Fat, which has a structure as a triglyceride, will not be
broken down into free fatty acids in the intestine, thereby
inhibiting the absorption of it. This drug is being used for
treating people with a high level of lipids and cholesterol in
the blood.

The arteries narrow as fatty acids and cholesterol accumulate
on the walls inside, and this is a major cause of stroke. To be
confident in using herbal medicine, we have to have information
on how this drug works in the body.

Traditional medicines are based on beliefs and healers, so to
utilize herbal remedies by using them in modern medicine and
synthesizing new drugs based on medicinal plants, there has to be
a good relationship between the healer and the scientist.

To locate the plants, healers should be treated as colleagues
and partners and not only as a source of information.

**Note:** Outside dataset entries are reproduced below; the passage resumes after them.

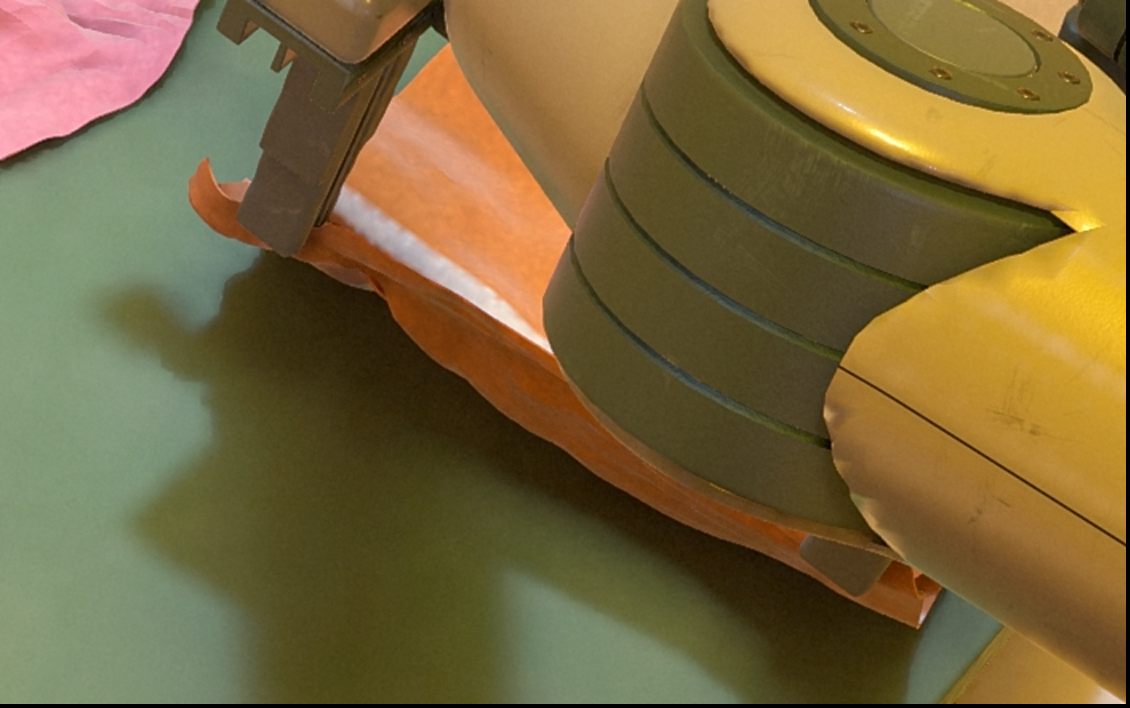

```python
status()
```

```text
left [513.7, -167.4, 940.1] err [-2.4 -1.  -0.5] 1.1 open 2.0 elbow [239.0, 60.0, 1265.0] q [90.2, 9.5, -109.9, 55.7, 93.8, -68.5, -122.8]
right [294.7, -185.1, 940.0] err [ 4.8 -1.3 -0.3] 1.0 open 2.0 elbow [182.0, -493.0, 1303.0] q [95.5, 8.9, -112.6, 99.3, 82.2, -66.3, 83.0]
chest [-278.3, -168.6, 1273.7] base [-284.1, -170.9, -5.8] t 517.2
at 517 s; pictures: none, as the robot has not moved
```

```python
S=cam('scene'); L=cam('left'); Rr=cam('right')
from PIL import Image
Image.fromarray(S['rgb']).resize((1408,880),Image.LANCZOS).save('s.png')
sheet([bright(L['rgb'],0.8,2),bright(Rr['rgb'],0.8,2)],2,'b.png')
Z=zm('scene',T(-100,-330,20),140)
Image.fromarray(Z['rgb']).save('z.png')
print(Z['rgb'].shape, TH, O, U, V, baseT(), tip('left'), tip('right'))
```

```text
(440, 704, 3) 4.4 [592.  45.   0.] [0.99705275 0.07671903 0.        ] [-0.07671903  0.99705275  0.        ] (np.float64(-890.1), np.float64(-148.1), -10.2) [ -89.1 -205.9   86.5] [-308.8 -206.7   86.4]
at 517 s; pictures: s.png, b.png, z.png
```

The
partnership will have a greater impact on discovering the
medicinal plants needed for modern medicine.

Unfortunately, the traditional healer as a profession is not
attracting younger people. Healers do not have apprentices, and
when the healer dies, their knowledge is lost as well.

In the era of globalization, when the philosophy is to
maximize profit, the extraction of medicinal plants and their
extinction will be inevitable. Some western universities with a
good infrastructure, pharmaceutical companies and stockbrokers
could earn a lot of money from the knowledge given by traditional
healers.

Communities that have a history of using plants in traditional
medicine are a very good source of information as well as a
source for further studies on the effects of those medicinal
plants.

-- The writer is a senior lecturer at the Bogor Institute of
Agriculture (IPB) and a researcher at Unisosdem Jakarta.